The majority of his income comes from online education products — primarily Ship 30 for 30 and the Premium Ghostwriting Academy — alongside book royalties, sponsorships, and equity in the operating company he runs with co-founder Dickie Bush. An earlier exit from Digital Press provided foundational personal capital.

Was Nicolas Cole really one of the most-read writers on Quora?

Yes. During the mid-to-late 2010s, his cumulative answer views on Quora reached into the hundreds of millions, ranking him among the most-read writers in the platform’s history. That body of work served as the foundation for his subsequent columns, books, and courses.

What is Ship 30 for 30?

Ship 30 for 30 is a 30-day cohort-based course on online writing fundamentals, co-founded by Cole and Dickie Bush. Students publish short essays daily for thirty consecutive days while studying frameworks for headlines, hooks, and structure. The program has run dozens of cohorts with thousands of students each since launching around 2020.

The Impact of Online Writing as a Category

Online writing existed long before Nicolas Cole began teaching it, but the category as a coherent professional pursuit — with frameworks, courses, agencies, and a clear path from amateur to paid — has been shaped meaningfully by his work. The combination of his prolific public writing, his book-length codifications, and his cohort-based teaching has given a generation of would-be writers a vocabulary and a process they did not previously have access to.

The downstream effect is visible.
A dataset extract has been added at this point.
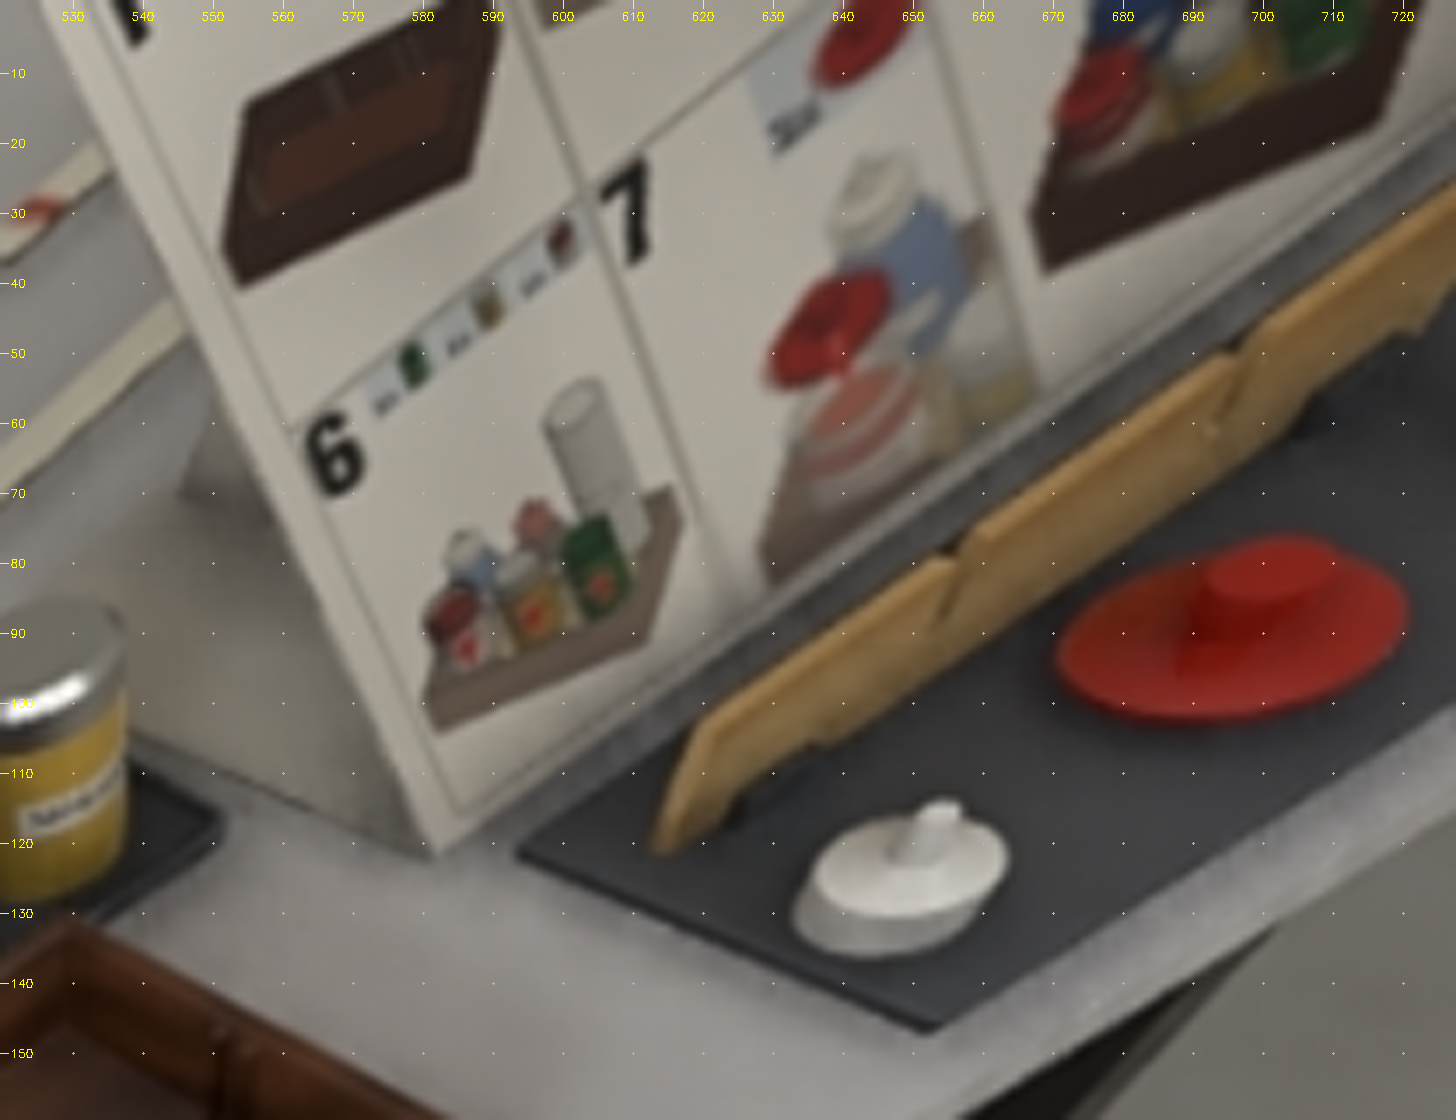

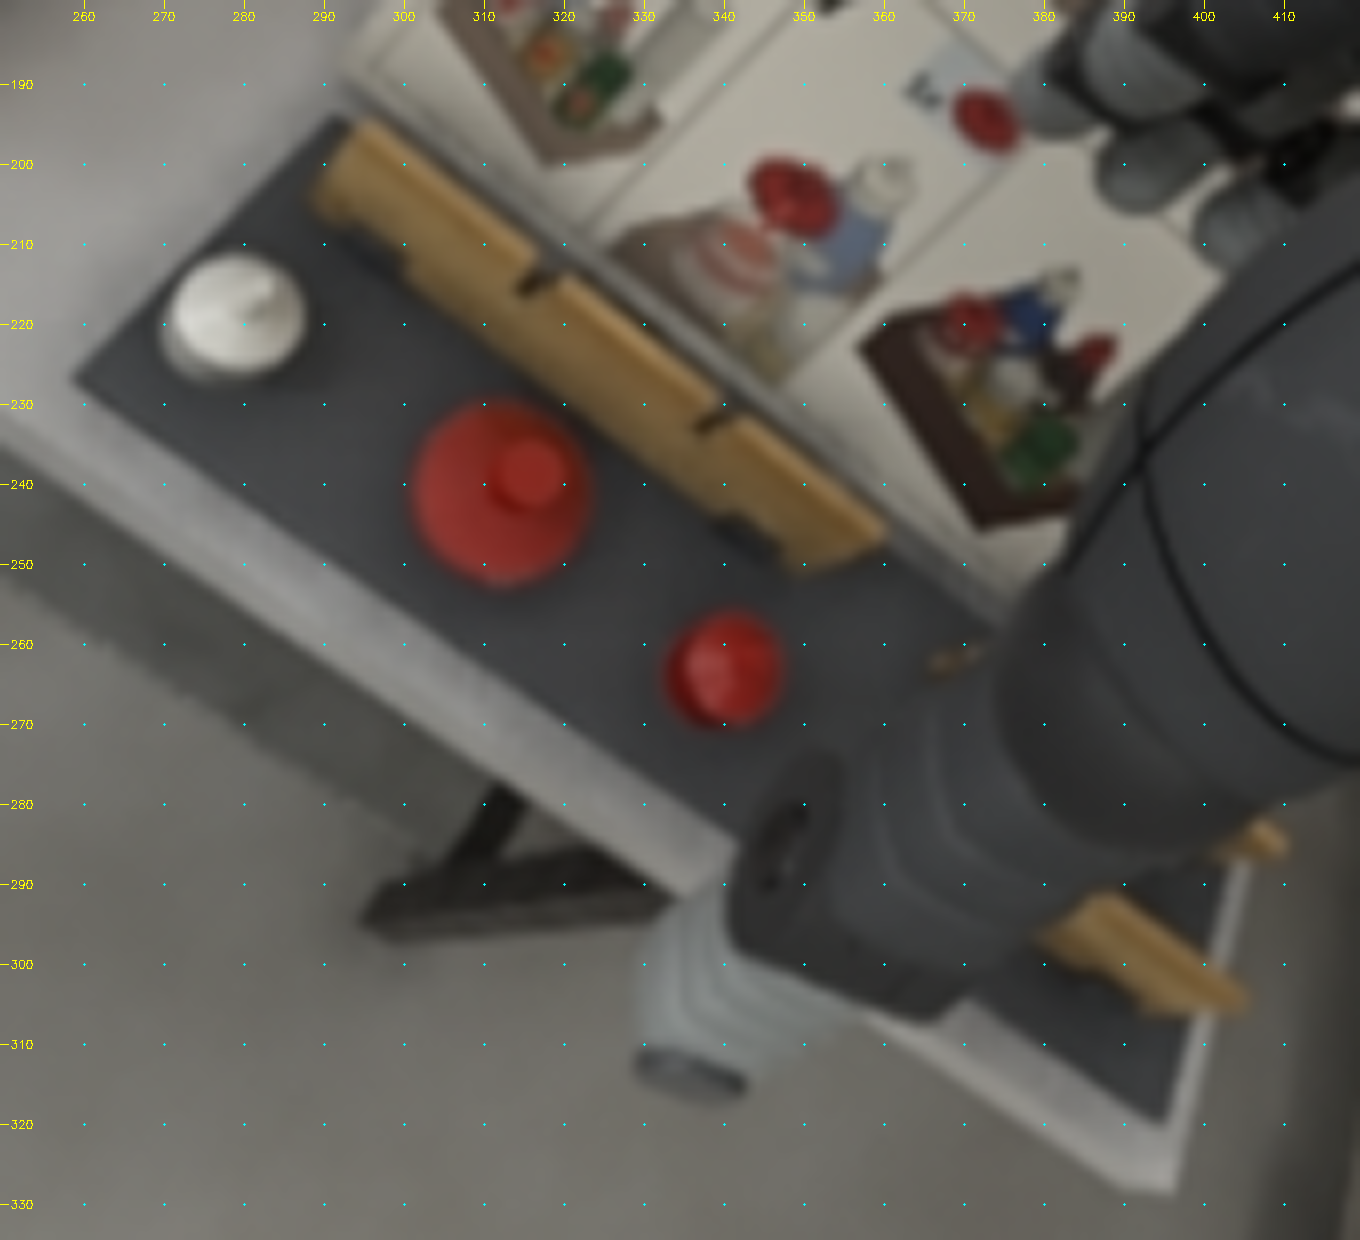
Many of the most successful writers and ghostwriters of the past several years cite Ship 30 for 30 or Cole’s books as part of their early development. Job titles like “thought-leadership ghostwriter” and “executive content lead,” which barely existed a decade ago, are now common roles inside companies and agencies, and the pipeline of trained candidates for those roles has been disproportionately influenced by Cole’s educational products.

What makes this impact durable is its institutional quality. Rather than building a personality-driven brand that depends on his own output, Cole has built systems, books, and curricula that continue to produce writers who, in turn, build their own businesses and audiences. The flywheel of writing-about-writing — alumni teaching other students, students becoming agencies, agencies hiring more writers — is now self-perpetuating in a way that few creator-led categories have managed.